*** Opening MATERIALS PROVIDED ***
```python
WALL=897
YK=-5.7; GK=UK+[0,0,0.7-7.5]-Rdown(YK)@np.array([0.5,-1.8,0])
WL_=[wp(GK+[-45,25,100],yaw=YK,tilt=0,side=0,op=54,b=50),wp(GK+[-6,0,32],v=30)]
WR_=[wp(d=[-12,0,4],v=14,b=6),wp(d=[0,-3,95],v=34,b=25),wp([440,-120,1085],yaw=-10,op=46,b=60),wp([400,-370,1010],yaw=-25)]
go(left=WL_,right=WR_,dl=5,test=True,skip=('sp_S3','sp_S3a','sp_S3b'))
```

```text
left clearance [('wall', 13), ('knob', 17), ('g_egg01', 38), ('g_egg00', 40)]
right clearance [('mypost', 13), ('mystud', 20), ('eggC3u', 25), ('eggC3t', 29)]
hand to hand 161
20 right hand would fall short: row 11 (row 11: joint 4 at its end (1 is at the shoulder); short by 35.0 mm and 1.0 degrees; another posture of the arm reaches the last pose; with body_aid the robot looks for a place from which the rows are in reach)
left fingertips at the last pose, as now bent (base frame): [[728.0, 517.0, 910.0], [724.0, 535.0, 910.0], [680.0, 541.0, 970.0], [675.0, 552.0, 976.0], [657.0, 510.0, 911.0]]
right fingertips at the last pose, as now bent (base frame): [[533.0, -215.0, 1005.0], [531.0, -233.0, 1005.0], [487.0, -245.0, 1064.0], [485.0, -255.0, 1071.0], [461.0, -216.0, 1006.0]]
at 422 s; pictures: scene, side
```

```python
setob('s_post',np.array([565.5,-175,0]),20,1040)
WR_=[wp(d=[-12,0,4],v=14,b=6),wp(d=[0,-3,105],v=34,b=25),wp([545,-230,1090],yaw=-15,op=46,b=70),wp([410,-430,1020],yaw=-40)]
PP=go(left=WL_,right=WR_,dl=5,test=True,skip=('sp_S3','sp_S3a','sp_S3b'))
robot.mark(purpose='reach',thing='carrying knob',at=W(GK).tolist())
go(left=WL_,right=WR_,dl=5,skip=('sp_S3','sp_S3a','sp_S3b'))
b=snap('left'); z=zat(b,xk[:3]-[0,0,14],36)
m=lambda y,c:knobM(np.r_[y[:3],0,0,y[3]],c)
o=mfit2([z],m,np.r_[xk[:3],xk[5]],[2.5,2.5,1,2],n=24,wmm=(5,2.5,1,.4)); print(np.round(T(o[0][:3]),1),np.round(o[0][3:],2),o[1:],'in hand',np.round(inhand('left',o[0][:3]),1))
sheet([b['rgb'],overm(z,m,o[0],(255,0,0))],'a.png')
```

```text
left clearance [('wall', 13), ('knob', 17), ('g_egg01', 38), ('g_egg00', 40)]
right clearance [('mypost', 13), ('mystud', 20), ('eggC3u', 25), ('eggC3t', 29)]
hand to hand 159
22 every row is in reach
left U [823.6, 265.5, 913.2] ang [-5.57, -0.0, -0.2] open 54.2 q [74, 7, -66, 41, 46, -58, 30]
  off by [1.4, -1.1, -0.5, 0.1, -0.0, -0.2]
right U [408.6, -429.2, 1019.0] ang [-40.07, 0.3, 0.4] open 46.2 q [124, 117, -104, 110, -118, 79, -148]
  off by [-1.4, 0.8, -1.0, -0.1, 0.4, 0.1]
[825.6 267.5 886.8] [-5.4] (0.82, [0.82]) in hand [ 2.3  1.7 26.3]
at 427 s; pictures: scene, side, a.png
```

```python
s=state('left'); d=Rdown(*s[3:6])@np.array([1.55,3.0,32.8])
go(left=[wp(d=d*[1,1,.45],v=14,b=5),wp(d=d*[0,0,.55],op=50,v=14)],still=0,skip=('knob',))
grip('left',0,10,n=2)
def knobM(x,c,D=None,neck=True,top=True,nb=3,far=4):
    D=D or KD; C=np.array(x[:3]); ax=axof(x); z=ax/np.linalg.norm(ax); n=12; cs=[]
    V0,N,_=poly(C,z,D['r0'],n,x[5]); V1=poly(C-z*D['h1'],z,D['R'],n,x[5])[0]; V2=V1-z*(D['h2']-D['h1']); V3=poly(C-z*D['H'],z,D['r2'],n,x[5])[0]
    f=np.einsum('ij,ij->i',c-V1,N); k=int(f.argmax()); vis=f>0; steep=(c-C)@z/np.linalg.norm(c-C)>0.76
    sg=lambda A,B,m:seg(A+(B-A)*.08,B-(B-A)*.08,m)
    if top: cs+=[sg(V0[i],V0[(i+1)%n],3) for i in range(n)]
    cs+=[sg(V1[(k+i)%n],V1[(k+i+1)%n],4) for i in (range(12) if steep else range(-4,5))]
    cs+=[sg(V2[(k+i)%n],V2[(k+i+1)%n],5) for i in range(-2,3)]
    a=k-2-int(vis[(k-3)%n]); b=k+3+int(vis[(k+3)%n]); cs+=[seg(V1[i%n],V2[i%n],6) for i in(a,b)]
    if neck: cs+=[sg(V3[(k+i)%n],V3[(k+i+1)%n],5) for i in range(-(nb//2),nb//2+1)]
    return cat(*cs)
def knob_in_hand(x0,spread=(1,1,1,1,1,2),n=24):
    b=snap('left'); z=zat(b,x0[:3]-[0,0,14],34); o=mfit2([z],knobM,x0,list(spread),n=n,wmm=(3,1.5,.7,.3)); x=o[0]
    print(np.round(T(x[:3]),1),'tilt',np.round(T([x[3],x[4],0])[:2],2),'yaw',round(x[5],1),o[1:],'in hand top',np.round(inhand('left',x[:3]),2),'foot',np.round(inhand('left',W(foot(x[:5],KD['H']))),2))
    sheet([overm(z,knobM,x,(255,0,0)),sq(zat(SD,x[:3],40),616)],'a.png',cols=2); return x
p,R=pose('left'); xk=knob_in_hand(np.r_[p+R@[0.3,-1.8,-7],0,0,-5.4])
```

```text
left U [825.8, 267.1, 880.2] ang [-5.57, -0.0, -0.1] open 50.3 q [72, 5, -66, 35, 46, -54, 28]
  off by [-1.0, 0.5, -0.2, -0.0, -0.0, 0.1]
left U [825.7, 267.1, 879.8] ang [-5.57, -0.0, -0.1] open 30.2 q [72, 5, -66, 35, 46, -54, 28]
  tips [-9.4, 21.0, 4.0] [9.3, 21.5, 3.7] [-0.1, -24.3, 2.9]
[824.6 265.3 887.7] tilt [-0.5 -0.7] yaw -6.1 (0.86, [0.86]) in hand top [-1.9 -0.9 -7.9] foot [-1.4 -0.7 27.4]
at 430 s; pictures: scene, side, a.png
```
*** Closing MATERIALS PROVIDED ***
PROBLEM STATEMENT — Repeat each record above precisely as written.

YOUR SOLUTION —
```python
WALL=897
YK=-5.7; GK=UK+[0,0,0.7-7.5]-Rdown(YK)@np.array([0.5,-1.8,0])
WL_=[wp(GK+[-45,25,100],yaw=YK,tilt=0,side=0,op=54,b=50),wp(GK+[-6,0,32],v=30)]
WR_=[wp(d=[-12,0,4],v=14,b=6),wp(d=[0,-3,95],v=34,b=25),wp([440,-120,1085],yaw=-10,op=46,b=60),wp([400,-370,1010],yaw=-25)]
go(left=WL_,right=WR_,dl=5,test=True,skip=('sp_S3','sp_S3a','sp_S3b'))
```

```text
left clearance [('wall', 13), ('knob', 17), ('g_egg01', 38), ('g_egg00', 40)]
right clearance [('mypost', 13), ('mystud', 20), ('eggC3u', 25), ('eggC3t', 29)]
hand to hand 161
20 right hand would fall short: row 11 (row 11: joint 4 at its end (1 is at the shoulder); short by 35.0 mm and 1.0 degrees; another posture of the arm reaches the last pose; with body_aid the robot looks for a place from which the rows are in reach)
left fingertips at the last pose, as now bent (base frame): [[728.0, 517.0, 910.0], [724.0, 535.0, 910.0], [680.0, 541.0, 970.0], [675.0, 552.0, 976.0], [657.0, 510.0, 911.0]]
right fingertips at the last pose, as now bent (base frame): [[533.0, -215.0, 1005.0], [531.0, -233.0, 1005.0], [487.0, -245.0, 1064.0], [485.0, -255.0, 1071.0], [461.0, -216.0, 1006.0]]
at 422 s; pictures: scene, side
```

```python
setob('s_post',np.array([565.5,-175,0]),20,1040)
WR_=[wp(d=[-12,0,4],v=14,b=6),wp(d=[0,-3,105],v=34,b=25),wp([545,-230,1090],yaw=-15,op=46,b=70),wp([410,-430,1020],yaw=-40)]
PP=go(left=WL_,right=WR_,dl=5,test=True,skip=('sp_S3','sp_S3a','sp_S3b'))
robot.mark(purpose='reach',thing='carrying knob',at=W(GK).tolist())
go(left=WL_,right=WR_,dl=5,skip=('sp_S3','sp_S3a','sp_S3b'))
b=snap('left'); z=zat(b,xk[:3]-[0,0,14],36)
m=lambda y,c:knobM(np.r_[y[:3],0,0,y[3]],c)
o=mfit2([z],m,np.r_[xk[:3],xk[5]],[2.5,2.5,1,2],n=24,wmm=(5,2.5,1,.4)); print(np.round(T(o[0][:3]),1),np.round(o[0][3:],2),o[1:],'in hand',np.round(inhand('left',o[0][:3]),1))
sheet([b['rgb'],overm(z,m,o[0],(255,0,0))],'a.png')
```

```text
left clearance [('wall', 13), ('knob', 17), ('g_egg01', 38), ('g_egg00', 40)]
right clearance [('mypost', 13), ('mystud', 20), ('eggC3u', 25), ('eggC3t', 29)]
hand to hand 159
22 every row is in reach
left U [823.6, 265.5, 913.2] ang [-5.57, -0.0, -0.2] open 54.2 q [74, 7, -66, 41, 46, -58, 30]
  off by [1.4, -1.1, -0.5, 0.1, -0.0, -0.2]
right U [408.6, -429.2, 1019.0] ang [-40.07, 0.3, 0.4] open 46.2 q [124, 117, -104, 110, -118, 79, -148]
  off by [-1.4, 0.8, -1.0, -0.1, 0.4, 0.1]
[825.6 267.5 886.8] [-5.4] (0.82, [0.82]) in hand [ 2.3  1.7 26.3]
at 427 s; pictures: scene, side, a.png
```

```python
s=state('left'); d=Rdown(*s[3:6])@np.array([1.55,3.0,32.8])
go(left=[wp(d=d*[1,1,.45],v=14,b=5),wp(d=d*[0,0,.55],op=50,v=14)],still=0,skip=('knob',))
grip('left',0,10,n=2)
def knobM(x,c,D=None,neck=True,top=True,nb=3,far=4):
    D=D or KD; C=np.array(x[:3]); ax=axof(x); z=ax/np.linalg.norm(ax); n=12; cs=[]
    V0,N,_=poly(C,z,D['r0'],n,x[5]); V1=poly(C-z*D['h1'],z,D['R'],n,x[5])[0]; V2=V1-z*(D['h2']-D['h1']); V3=poly(C-z*D['H'],z,D['r2'],n,x[5])[0]
    f=np.einsum('ij,ij->i',c-V1,N); k=int(f.argmax()); vis=f>0; steep=(c-C)@z/np.linalg.norm(c-C)>0.76
    sg=lambda A,B,m:seg(A+(B-A)*.08,B-(B-A)*.08,m)
    if top: cs+=[sg(V0[i],V0[(i+1)%n],3) for i in range(n)]
    cs+=[sg(V1[(k+i)%n],V1[(k+i+1)%n],4) for i in (range(12) if steep else range(-4,5))]
    cs+=[sg(V2[(k+i)%n],V2[(k+i+1)%n],5) for i in range(-2,3)]
    a=k-2-int(vis[(k-3)%n]); b=k+3+int(vis[(k+3)%n]); cs+=[seg(V1[i%n],V2[i%n],6) for i in(a,b)]
    if neck: cs+=[sg(V3[(k+i)%n],V3[(k+i+1)%n],5) for i in range(-(nb//2),nb//2+1)]
    return cat(*cs)
def knob_in_hand(x0,spread=(1,1,1,1,1,2),n=24):
    b=snap('left'); z=zat(b,x0[:3]-[0,0,14],34); o=mfit2([z],knobM,x0,list(spread),n=n,wmm=(3,1.5,.7,.3)); x=o[0]
    print(np.round(T(x[:3]),1),'tilt',np.round(T([x[3],x[4],0])[:2],2),'yaw',round(x[5],1),o[1:],'in hand top',np.round(inhand('left',x[:3]),2),'foot',np.round(inhand('left',W(foot(x[:5],KD['H']))),2))
    sheet([overm(z,knobM,x,(255,0,0)),sq(zat(SD,x[:3],40),616)],'a.png',cols=2); return x
p,R=pose('left'); xk=knob_in_hand(np.r_[p+R@[0.3,-1.8,-7],0,0,-5.4])
```

```text
left U [825.8, 267.1, 880.2] ang [-5.57, -0.0, -0.1] open 50.3 q [72, 5, -66, 35, 46, -54, 28]
  off by [-1.0, 0.5, -0.2, -0.0, -0.0, 0.1]
left U [825.7, 267.1, 879.8] ang [-5.57, -0.0, -0.1] open 30.2 q [72, 5, -66, 35, 46, -54, 28]
  tips [-9.4, 21.0, 4.0] [9.3, 21.5, 3.7] [-0.1, -24.3, 2.9]
[824.6 265.3 887.7] tilt [-0.5 -0.7] yaw -6.1 (0.86, [0.86]) in hand top [-1.9 -0.9 -7.9] foot [-1.4 -0.7 27.4]
at 430 s; pictures: scene, side, a.png
```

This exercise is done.